Milena Jesenská

6441 Milenajesenská è un asteroide della fascia principale, scoperto nel 1988 e dedicato a lei, Milena Jesenská: traduttrice, scrittrice, giornalista ceca, attiva nella Resistenza, deportata a Ravensbrück e proclamata Giusta fra le Nazioni nel 1994.

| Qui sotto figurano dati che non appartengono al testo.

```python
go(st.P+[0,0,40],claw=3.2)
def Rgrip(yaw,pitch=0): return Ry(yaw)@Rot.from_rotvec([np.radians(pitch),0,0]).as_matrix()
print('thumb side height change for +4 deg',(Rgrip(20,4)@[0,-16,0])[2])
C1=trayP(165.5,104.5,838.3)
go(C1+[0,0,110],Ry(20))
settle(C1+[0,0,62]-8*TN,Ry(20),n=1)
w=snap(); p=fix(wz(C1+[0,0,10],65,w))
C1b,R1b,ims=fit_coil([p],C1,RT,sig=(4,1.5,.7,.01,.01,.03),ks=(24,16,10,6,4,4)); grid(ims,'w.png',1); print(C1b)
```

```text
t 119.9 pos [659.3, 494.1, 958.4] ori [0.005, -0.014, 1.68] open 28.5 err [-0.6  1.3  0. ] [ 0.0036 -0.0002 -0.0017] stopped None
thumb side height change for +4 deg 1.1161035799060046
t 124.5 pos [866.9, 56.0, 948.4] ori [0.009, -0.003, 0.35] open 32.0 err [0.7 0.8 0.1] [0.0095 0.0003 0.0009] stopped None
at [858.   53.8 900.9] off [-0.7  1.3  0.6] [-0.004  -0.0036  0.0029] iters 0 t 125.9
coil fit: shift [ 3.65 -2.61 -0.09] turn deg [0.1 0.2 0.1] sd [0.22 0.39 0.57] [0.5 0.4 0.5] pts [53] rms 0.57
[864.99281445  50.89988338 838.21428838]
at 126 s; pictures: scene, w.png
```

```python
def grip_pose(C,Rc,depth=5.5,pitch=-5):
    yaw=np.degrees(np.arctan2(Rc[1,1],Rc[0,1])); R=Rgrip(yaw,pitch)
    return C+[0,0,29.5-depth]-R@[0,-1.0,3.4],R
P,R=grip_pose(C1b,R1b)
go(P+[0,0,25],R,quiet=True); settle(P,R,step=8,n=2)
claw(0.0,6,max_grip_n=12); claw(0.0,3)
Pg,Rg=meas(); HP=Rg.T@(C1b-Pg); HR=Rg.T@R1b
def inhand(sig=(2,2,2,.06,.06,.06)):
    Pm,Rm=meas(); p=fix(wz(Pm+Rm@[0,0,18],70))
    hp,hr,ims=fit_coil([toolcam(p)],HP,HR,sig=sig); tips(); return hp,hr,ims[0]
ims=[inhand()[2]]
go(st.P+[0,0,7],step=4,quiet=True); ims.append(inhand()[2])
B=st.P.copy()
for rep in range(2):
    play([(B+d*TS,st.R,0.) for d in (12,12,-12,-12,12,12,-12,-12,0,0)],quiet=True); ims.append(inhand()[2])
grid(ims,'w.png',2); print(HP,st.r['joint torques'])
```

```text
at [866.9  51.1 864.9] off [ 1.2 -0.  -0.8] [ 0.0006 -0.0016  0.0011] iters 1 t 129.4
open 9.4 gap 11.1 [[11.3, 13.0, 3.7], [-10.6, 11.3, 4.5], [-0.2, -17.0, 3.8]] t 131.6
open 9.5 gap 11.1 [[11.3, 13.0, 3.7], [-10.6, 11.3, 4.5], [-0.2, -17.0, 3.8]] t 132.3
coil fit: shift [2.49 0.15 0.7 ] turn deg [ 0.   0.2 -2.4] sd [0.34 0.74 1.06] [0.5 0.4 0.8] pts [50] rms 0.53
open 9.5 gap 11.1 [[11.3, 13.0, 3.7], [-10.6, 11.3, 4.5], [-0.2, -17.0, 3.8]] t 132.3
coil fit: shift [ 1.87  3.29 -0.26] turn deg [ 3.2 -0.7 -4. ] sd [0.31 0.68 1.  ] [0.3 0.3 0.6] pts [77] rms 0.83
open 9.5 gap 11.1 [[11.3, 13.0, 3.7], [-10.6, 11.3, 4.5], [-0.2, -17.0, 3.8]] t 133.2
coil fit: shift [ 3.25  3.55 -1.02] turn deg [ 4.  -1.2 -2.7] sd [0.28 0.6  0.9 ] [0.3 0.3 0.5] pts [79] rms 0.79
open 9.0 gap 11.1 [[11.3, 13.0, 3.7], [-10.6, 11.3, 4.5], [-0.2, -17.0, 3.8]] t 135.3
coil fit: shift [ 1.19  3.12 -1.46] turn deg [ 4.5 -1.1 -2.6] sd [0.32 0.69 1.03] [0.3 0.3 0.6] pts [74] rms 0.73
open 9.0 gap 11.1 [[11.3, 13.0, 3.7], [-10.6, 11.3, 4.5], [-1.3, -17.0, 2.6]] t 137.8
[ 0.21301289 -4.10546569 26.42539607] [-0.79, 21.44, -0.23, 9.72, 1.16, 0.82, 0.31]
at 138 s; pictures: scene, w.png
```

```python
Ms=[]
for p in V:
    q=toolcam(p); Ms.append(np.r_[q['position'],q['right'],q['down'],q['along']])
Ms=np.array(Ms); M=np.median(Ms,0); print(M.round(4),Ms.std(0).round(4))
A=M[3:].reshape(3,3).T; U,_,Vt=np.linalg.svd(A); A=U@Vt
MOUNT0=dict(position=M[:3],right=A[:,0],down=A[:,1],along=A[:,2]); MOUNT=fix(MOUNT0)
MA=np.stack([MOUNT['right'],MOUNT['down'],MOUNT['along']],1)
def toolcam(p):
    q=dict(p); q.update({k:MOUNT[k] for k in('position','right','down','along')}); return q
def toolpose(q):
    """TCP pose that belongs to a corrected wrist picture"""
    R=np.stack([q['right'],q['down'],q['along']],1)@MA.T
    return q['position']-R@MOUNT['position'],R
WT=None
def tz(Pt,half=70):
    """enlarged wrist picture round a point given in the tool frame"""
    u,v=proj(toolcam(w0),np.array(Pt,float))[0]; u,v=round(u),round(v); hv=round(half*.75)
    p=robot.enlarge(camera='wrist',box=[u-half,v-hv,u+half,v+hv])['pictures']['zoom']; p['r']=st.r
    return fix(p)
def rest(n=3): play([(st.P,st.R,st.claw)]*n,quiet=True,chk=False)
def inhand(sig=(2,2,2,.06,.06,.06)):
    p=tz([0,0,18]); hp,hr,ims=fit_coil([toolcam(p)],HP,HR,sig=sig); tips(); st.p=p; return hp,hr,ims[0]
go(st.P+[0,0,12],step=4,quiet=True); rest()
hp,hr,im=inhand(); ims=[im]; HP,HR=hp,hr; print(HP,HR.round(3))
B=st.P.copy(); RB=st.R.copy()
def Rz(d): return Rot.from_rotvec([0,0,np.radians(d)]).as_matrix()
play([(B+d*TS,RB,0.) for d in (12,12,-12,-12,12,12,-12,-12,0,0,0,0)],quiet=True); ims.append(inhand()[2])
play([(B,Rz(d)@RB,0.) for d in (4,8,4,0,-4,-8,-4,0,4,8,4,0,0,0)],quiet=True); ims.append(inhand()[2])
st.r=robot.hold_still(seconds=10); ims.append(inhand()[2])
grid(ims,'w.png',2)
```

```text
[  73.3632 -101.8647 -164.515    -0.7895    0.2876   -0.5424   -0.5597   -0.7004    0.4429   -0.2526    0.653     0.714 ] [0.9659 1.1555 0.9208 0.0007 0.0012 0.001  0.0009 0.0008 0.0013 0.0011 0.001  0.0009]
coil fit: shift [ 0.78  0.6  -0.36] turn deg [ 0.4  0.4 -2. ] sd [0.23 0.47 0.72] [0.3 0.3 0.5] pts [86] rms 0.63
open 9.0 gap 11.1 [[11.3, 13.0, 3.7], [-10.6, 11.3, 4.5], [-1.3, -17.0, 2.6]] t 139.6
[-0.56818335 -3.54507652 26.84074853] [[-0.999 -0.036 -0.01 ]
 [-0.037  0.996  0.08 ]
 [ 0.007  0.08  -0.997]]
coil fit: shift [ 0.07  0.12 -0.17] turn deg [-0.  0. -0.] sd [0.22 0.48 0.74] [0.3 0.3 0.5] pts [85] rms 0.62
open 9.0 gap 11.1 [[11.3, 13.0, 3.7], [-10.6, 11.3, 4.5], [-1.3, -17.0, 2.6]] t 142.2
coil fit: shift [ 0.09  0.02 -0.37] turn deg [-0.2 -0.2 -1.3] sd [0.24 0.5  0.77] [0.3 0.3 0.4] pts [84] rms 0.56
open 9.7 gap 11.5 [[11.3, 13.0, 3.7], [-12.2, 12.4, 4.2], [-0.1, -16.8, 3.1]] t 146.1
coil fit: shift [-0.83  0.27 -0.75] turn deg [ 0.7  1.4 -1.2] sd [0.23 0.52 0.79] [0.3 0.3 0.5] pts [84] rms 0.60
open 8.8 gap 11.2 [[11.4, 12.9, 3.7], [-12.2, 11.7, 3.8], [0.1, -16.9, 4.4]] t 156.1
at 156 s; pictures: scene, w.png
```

Un riconoscimento, nello spazio toponomastico dell’universo, a una donna dalla personalità così complessa e variegata da sfuggire a una definizione univoca, ma conosciuta ai più soltanto per essere «l’amica di Kafka» in quanto destinataria delle sue lettere. Milena, che tradotto in lingue slave significa allo stesso tempo amante e amata, sembra realizzare il significato del suo nome nella generosità estrema che la caratterizza, donandosi nello stesso modo alle persone amate così come agli ideali che orientano la sua vita. Anticonformista, ribelle, difensora della giustizia, politicamente e culturalmente impegnata nelle vicende dolorose del suo tempo, sin da piccola apprese, nel comportamento di sfida del padre caratterizzato dal suo «stare dritto e porgere aiuto», quel comportamento eroico ed altruista che ne illuminò tutta la vita.

Milena Jesenská

Nacque a Praga il 10 agosto 1896; suo padre, Jan Jesenský, fu un noto chirurgo dentista e professore presso l’Università Carolina; la madre, Milena Hejzlarová, che Milena accudirà durante la lunga malattia, diventando la sua infermiera quasi a tempo pieno, morì quando lei aveva appena 16 anni.
Frequentò il “Minerva” a Praga, uno dei primi licei femminili in Europa, fondato nel 1890 da una donna determinata e colta, la scrittrice Eliška Krásnohorská. In quel periodo scoprì il valore terapeutico della scrittura iniziando a pubblicare qualche articolo sul giornale scolastico; tra questi, ricordiamo Le nostre aspirazioni dove descrisse la struttura della sua scuola ideale, il liceo femminile che sognava di aprire quando fosse stata adulta. Fu però la corrispondenza con la sua insegnante prediletta, Albína Honzáková, una delle prime donne ceche laureate in filosofia, a renderle più lievi e significativi gli anni della scuola.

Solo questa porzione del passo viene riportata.